Обстановка и порядки казенного «дома» порождали и соответствующую реакцию со стороны воспитанниц. Чем формальнее и суровее был его режим и тяжелее принуждение, тем большую неприязнь у институток вызывали обстоятельства их жизни. Она проявлялась в насмешливо-пренебрежительном отношении к институтским порядкам (ср. слой «сниженной» лексики и фразеологии в институтском «языке»: maman — «маманя» или «мамуха»[43]; приседать в реверансе — «обмакиваться» или «нырять»[44]; причесанные в строгом соответствии с институтскими правилами — «прилизанные, как коровы»[45] и т. п.). Очень были распространены «и насмешки над педагогами и воспитательницами»: «имена и фамилии классных дам перевертывались на все лады. Эпитеты сыпались, и vilaine было самое милостивое»[46]. Есть свидетельства о том, что сочинялись целые стихотворные «сатиры» и «пасквили», посвященные институтскому воспитанию[47]. Дело доходило до открытых «выходок» против классных дам и даже «издевательств» над ними. Во всяком случае, «надуть, обмануть, ловко провести классную даму, устроить ей какую-нибудь каверзу» часто «считалось настоящим геройством»[48]. Оппозиция обстановке и порядкам казенного «дома» создавала институтское «товарищество». Отношениям с начальством противопоставлялись отношения между самими воспитанницами, нормой которых были искренность и правдивость.
Описывая институтский обычай собираться вместе и пересчитывать «красивых и безобразных подруг», которым «тут же в лицо кричат <…>: Ты первая по красоте в нашем классе! Ты первая по уродству! Ты вторая по идиотству», Е.Н. Водовозова подчеркивает отсутствие «деликатности, бережного отношения к чувствам ближнего»[49]. Этого действительно не было, но было другое: институтки просто проявляли детскую прямоту и непосредственность в выражении своих чувств, за что их особенно ценили русские романтики 1820—1830-х гг.

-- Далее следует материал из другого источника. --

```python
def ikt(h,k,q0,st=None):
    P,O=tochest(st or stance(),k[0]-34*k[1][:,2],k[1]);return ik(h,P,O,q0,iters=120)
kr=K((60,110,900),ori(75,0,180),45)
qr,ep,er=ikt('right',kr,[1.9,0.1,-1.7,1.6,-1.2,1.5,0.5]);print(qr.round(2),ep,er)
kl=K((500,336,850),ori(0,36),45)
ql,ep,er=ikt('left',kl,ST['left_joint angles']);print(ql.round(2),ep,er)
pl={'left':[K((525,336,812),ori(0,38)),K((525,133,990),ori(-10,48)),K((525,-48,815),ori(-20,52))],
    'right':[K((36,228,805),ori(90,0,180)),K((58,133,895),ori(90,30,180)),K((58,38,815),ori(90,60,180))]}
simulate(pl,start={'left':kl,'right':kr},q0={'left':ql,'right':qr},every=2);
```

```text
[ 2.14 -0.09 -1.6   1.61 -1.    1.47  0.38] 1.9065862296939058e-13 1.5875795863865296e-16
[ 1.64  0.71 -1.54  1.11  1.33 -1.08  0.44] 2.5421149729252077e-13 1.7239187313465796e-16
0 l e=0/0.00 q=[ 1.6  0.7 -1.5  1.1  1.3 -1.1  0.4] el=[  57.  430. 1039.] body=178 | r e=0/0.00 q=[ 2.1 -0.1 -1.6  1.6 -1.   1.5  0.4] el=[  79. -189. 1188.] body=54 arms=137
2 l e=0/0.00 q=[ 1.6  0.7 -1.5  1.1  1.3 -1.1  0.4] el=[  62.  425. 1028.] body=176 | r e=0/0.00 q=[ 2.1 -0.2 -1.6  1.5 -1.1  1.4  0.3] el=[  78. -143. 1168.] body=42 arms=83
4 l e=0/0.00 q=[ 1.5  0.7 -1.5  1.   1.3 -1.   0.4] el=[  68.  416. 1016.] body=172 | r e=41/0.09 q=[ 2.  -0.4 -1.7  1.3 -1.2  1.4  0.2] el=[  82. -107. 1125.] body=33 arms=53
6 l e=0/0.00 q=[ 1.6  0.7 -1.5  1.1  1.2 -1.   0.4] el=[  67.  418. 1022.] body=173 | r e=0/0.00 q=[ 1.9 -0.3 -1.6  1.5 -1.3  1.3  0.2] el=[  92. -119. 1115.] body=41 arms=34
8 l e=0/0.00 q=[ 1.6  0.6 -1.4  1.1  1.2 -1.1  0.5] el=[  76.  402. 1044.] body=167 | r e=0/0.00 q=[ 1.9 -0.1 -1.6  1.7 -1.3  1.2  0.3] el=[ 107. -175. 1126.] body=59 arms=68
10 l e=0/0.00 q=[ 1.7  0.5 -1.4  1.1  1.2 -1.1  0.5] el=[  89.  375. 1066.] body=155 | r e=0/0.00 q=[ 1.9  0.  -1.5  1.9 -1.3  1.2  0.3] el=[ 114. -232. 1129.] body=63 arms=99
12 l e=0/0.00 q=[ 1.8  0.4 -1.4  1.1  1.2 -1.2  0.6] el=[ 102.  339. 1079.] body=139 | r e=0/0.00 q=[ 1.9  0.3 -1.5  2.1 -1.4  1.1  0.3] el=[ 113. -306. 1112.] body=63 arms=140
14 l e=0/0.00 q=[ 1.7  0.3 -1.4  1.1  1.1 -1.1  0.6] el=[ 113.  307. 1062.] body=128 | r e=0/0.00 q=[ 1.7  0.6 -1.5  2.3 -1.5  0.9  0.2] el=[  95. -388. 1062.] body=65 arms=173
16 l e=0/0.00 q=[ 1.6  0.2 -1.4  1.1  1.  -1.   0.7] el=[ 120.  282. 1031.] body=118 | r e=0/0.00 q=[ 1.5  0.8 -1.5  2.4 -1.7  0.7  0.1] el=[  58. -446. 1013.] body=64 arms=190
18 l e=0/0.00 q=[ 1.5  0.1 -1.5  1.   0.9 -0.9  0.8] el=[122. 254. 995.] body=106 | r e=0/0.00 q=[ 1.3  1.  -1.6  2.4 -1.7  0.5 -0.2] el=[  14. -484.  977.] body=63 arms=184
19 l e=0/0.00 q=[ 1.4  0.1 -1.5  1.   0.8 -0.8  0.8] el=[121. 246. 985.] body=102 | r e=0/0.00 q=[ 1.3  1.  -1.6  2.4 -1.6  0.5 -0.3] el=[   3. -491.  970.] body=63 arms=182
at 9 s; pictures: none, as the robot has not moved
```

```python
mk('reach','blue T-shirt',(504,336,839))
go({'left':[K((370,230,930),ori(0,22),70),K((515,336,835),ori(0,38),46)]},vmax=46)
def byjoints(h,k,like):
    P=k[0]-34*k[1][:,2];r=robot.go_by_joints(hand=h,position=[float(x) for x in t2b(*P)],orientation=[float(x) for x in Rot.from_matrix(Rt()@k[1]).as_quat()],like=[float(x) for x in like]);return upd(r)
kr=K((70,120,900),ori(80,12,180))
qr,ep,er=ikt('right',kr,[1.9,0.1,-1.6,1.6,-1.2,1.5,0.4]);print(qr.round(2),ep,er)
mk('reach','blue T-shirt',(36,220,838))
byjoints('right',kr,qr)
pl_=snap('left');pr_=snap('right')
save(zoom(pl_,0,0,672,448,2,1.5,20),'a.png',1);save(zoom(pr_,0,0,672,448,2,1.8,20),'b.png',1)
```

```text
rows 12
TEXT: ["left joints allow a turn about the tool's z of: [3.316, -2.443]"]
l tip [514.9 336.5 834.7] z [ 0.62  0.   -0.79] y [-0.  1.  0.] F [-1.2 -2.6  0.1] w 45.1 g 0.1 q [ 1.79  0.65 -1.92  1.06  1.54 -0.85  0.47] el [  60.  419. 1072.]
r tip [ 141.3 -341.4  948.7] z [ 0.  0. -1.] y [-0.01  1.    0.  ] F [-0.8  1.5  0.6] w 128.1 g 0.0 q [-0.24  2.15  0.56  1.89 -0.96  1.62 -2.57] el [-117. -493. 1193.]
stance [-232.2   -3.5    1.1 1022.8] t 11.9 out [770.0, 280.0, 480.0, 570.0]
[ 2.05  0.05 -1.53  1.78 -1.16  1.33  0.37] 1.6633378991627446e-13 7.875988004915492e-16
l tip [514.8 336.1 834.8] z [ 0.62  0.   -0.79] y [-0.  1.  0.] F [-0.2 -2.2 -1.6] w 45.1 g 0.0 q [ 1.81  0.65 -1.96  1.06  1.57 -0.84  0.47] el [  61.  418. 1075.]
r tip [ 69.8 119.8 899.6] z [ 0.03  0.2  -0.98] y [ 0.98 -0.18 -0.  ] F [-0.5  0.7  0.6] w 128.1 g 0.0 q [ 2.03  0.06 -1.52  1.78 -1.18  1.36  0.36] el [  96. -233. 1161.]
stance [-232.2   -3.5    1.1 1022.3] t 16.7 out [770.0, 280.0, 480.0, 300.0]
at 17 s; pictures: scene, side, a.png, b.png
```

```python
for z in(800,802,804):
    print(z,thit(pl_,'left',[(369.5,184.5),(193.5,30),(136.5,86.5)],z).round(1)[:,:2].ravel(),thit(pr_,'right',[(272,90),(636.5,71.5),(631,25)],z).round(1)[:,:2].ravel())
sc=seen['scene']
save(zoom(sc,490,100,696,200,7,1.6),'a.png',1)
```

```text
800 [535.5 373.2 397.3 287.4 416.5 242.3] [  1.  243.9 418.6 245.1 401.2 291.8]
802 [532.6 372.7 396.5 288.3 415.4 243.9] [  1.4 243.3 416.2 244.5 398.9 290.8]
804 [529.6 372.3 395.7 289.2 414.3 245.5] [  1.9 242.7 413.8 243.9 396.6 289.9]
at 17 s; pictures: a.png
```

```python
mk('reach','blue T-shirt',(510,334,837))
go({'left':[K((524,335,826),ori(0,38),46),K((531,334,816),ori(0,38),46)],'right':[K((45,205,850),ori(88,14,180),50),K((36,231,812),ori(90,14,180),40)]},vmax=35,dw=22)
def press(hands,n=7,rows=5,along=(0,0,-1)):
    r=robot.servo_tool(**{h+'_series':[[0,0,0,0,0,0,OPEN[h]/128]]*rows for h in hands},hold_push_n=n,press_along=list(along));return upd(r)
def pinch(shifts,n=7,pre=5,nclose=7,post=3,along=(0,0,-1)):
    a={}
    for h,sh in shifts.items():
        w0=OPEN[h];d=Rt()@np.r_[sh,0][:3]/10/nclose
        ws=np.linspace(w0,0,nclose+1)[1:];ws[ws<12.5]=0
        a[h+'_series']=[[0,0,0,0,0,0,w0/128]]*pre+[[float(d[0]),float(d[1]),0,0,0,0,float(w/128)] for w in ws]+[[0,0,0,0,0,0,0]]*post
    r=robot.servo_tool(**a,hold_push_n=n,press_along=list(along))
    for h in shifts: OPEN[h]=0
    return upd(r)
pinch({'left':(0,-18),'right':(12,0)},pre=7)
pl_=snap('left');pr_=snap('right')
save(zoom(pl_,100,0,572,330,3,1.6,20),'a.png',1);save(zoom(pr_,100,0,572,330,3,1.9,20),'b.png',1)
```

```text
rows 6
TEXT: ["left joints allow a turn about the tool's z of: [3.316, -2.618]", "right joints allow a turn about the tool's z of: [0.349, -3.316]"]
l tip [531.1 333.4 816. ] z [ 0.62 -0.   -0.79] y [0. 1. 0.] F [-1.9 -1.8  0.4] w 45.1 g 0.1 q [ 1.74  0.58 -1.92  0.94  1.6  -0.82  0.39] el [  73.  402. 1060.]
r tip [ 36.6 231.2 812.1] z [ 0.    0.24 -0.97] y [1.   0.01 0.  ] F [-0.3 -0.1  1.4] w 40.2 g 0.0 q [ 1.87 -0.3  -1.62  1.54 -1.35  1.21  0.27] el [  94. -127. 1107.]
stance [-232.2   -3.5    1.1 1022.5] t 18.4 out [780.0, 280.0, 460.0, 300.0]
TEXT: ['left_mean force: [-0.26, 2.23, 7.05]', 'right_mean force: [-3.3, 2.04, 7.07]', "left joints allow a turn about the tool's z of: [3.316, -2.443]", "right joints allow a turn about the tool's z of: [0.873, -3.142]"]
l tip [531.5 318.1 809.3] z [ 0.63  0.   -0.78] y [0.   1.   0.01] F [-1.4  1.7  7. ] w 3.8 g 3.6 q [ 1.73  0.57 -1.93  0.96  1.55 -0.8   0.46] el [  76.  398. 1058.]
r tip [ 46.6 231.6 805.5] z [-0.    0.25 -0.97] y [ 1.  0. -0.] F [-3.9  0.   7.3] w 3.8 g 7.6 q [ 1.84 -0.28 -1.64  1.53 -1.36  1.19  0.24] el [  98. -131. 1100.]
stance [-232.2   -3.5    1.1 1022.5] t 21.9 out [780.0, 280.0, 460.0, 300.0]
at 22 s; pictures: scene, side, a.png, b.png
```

Так, Бестужев-Марлинский выставил институтку[50] образцом «высокой простоты и детской откровенности» в свете, а Софья Закревская в своем романе «Институтки» (Отечественные записки. 1841. № 12) противопоставила «детское простосердечие» главной героини лжи и лицемерию ее недоброжелателей, светских людей. В отношениях между самими институтками манерность и чопорность институтского этикета сменялись откровенностью и непосредственностью дружеского общения. Институтское воспитание учило «держать себя comme il faut» и вырабатывало известную «институтскую складку» поведения, тогда как эмоциональные контакты с другими воспитанницами культивировали иной образ действий и характер поступков. «Выправке» противостояло свободное проявление чувств. Это приводило к тому, что в определенных ситуациях окончившие институт «запуганные и грациозные создания» могли повести себя совершенно по-детски. Вспоминая о том, что произошло с ней, когда разговор с неизвестным молодым человеком перешел на «институтскую тему» и затронул любимые ее предметы («начала хлопать в ладоши, скакать, хохотать…»), мать Е.Н. Водовозовой называет это «глупым институтством»[51]. «Институтство» означало детскую непосредственность (как, впрочем, и детскую наивность) институток, господствовавшую в их общении между собой. Здесь они давали полную волю эмоциям, которые вынуждены были строго контролировать и аккуратно дозировать, подчиняясь институтской дисциплине и сохраняя наружную благопристойность в присутствии своих воспитательниц, когда даже «улыбаться нельзя»: «Один раз был случай, когда инспектриса встретилась с нашим классом и сделала замечание классной даме по поводу кого-то из девочек. А я улыбнулась так саркастически. Инспектриса это заметила, мне сбавили три балла за поведение в четверти»[52].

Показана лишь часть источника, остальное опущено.